Our Sunday Special Offer is The Best of Edinburgh guide for £10, and we’re also sharing a closer look at Kabn on Loch Fyne, two off-grid cabins set up for slow days, big views, and time outdoors. The accommodation pick this week is Airdit in Fife, a peaceful base with easy access to St Andrews and the East Neuk.

Enjoy the quiz, and good luck.

What’s in this week’s email.

  1. This Week’s Quiz

  2. Travels around Scotland

  3. Did you know…

  4. Sunday Special Offer

  5. Kabn: nature’s little luxuries

  6. Airdit

  7. Quiz Answers

1.What is the deepest loch in Scotland?

2.What is the name of the ancient sea stack that is the tallest in the UK, found in Orkney?

3.Which wall, built by the Romans, marks the northernmost frontier of the Roman Empire in Scotland?

Graeme Johncock, the travel blogger and storyteller behind Scotland's Stories, is now bringing his adventures to us in a weekly column. He will journal about his explorations around Scotland, sharing fascinating stories and highlighting unique places to visit. Accompanied by his dog Molly, Graeme continues to uncover and share the rich history and beauty of Scotland.

Burns Suppers & Burning Boats To Kick Off 2026

January is always a cold, dark, bleak month to deal with in Scotland. The fun- filled festivities of Christmas and Hogmanay have faded away, leaving empty pockets and sore heads behind. We’ve had storm after storm to handle, keeping most of us indoors and keeping me from doing much exploring!

However, there are two big events that really defined my January – one that I’m very familiar with and another entirely new to me.

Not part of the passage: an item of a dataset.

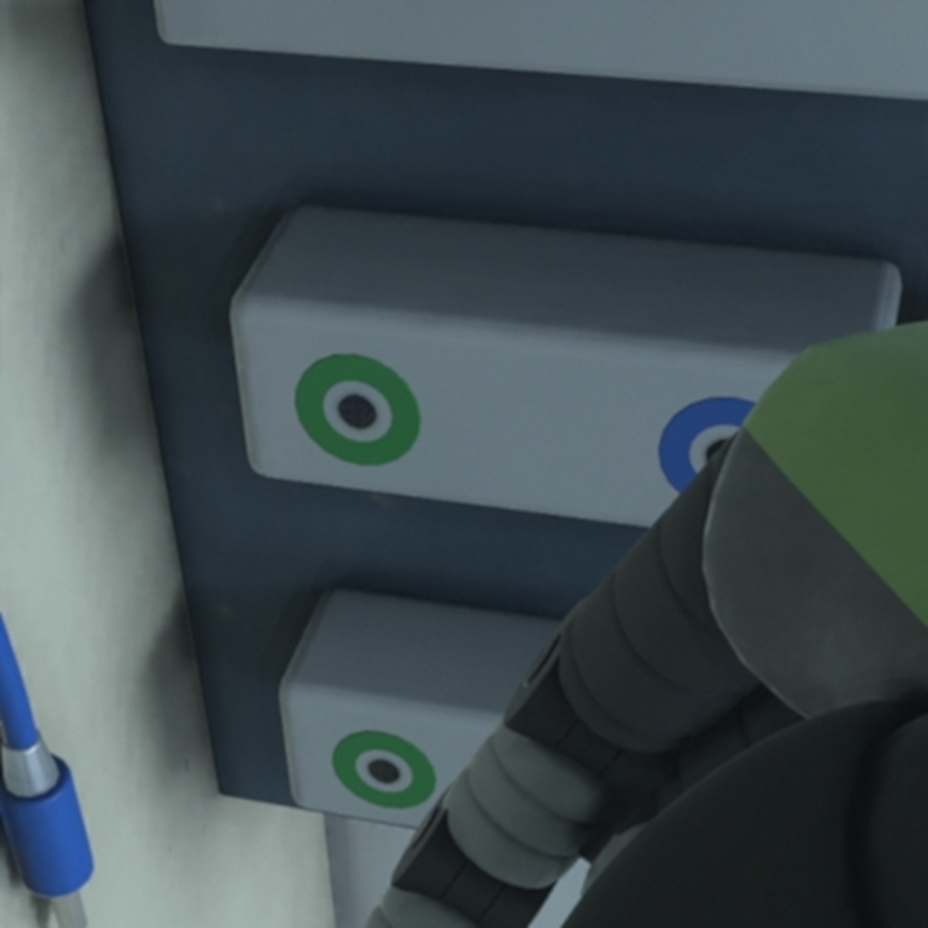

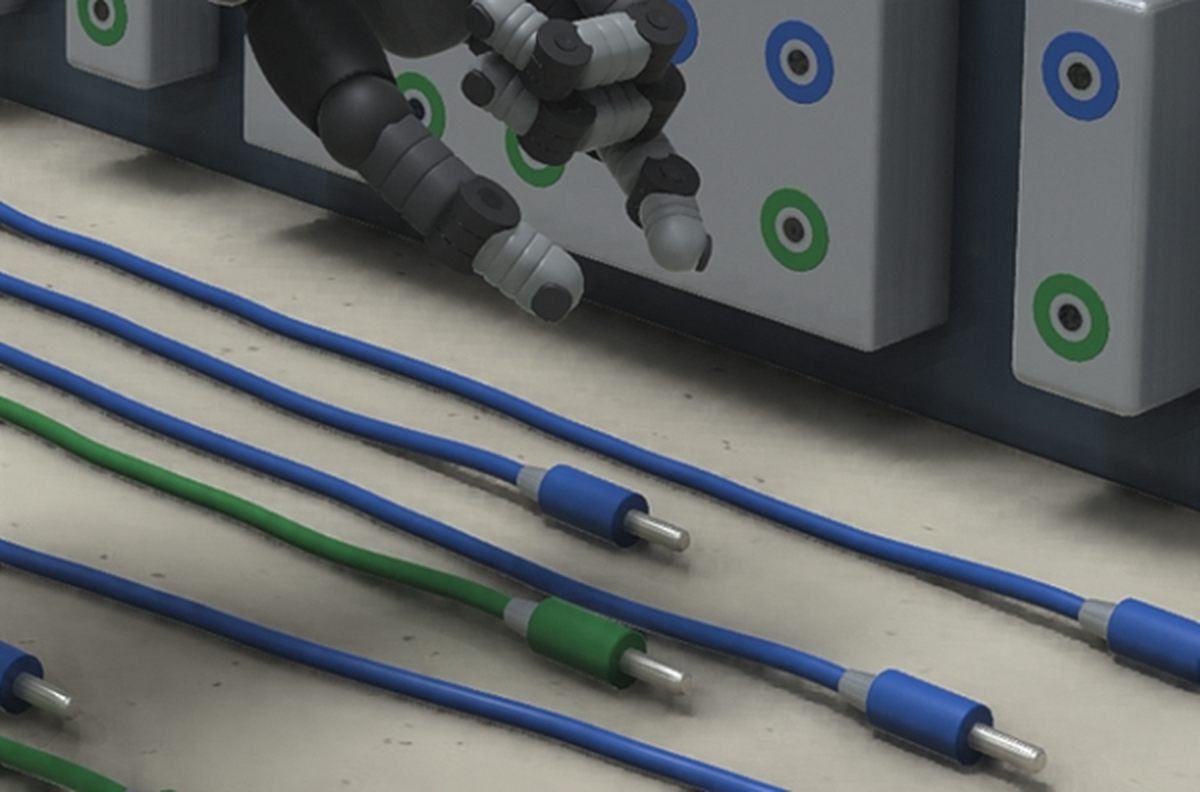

The 25th of January is Burns Night for most of Scotland and many around the world. It’s a celebration of Scotland’s National Poet – Robert Burns. From humble beginnings, this farmer from Ayrshire became a celebrity toasted at the dinner tables of Scotland’s high and mighty thanks to his poetry.

Burns’ work revolved around everyday themes, written by a regular guy, which allowed it to speak to people more than a classically trained poet ever could. That’s the real reason we still celebrate it in the modern age and while I’m usually hired to perform at a big hall or public dinner, I decided to go back to the real roots of Burns Night this year, enjoying a quiet Burns Supper at home with friends.

The very next day, I found myself on a 12-hour ferry heading to Shetland in the very far north of Scotland. It was as rough a journey as I’ve ever experienced, the boat tossed around in stormy waters all through the night. There was a good reason I made the trip in such poor weather – it was Up Helly Aa time!

On the last Tuesday in January every year, Lerwick celebrates its annual fire festival. There are actually a dozen different Up Helly Aa events in different communities around the Shetland Isles, but Lerwick’s is by far the biggest and most famous. After experiencing it for the first time, I can testify that it lives up to its reputation.

Rushing off the boat, I made it in time for the first procession of the day, when the Guizar Jarl and his squad of 65 Vikings parade through the streets. This is the first look for most people of their expertly crafted armour, weapons and scale longship, based on a figure from the Norse sagas, which has remained a closely guarded secret all year.

The festival celebrates Shetland’s Scandinavian connection, having been part of the Kingdom of Norway for centuries. Up Helly Aa itself only goes back to the late 1800s, created as a way to channel the pyromania of local youths into something more productive.

Luckily, I had a local guide in the shape of Shetland With Laurie, who made sure I didn’t miss any of the day’s highlights. She led me through the streets to get the best view as Lerwick was suddenly lit up by the flames of a thousand torches. This is the pinnacle of the night, around 50 squads in fancy dress, carrying torches on their way to burn the Viking galley.

It was nothing short of incredible, but the celebration wasn’t over yet. We retired to one of the dozen party halls where the drinking, eating and dancing were broken up by the arrival of those squads to perform questionable party pieces. Even though I was an outsider, I was welcomed with open arms by the friendliest of locals.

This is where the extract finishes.